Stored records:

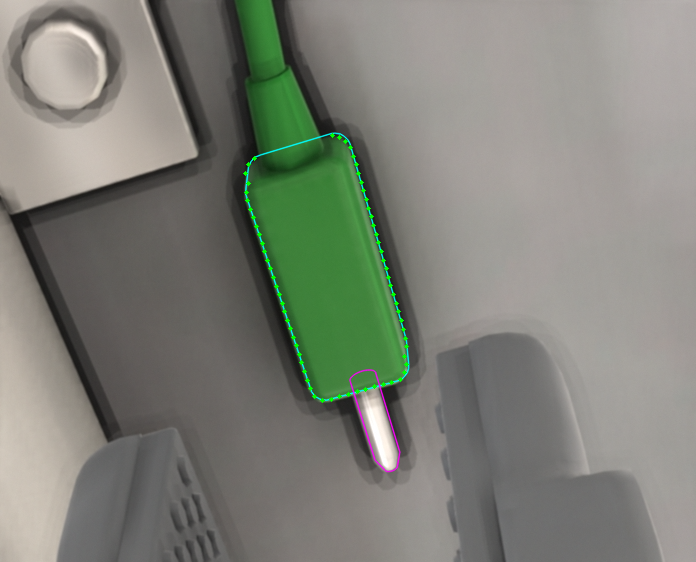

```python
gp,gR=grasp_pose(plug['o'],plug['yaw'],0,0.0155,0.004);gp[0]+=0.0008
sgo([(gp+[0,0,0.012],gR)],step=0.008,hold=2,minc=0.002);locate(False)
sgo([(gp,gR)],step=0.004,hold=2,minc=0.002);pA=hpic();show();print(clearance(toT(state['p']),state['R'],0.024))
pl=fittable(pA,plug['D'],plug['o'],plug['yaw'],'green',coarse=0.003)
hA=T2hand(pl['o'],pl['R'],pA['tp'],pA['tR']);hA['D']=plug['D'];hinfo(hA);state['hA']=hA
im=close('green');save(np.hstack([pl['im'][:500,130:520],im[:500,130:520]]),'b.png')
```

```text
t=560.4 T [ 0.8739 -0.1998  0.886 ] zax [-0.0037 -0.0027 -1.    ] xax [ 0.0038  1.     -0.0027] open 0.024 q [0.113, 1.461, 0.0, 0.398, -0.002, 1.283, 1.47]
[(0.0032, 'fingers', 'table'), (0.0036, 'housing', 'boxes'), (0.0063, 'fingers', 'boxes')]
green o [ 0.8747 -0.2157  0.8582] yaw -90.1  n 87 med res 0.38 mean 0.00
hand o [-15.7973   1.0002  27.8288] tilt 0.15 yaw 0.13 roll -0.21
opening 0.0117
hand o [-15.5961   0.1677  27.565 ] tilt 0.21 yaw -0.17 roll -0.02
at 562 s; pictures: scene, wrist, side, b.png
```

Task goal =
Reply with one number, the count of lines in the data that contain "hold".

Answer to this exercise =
2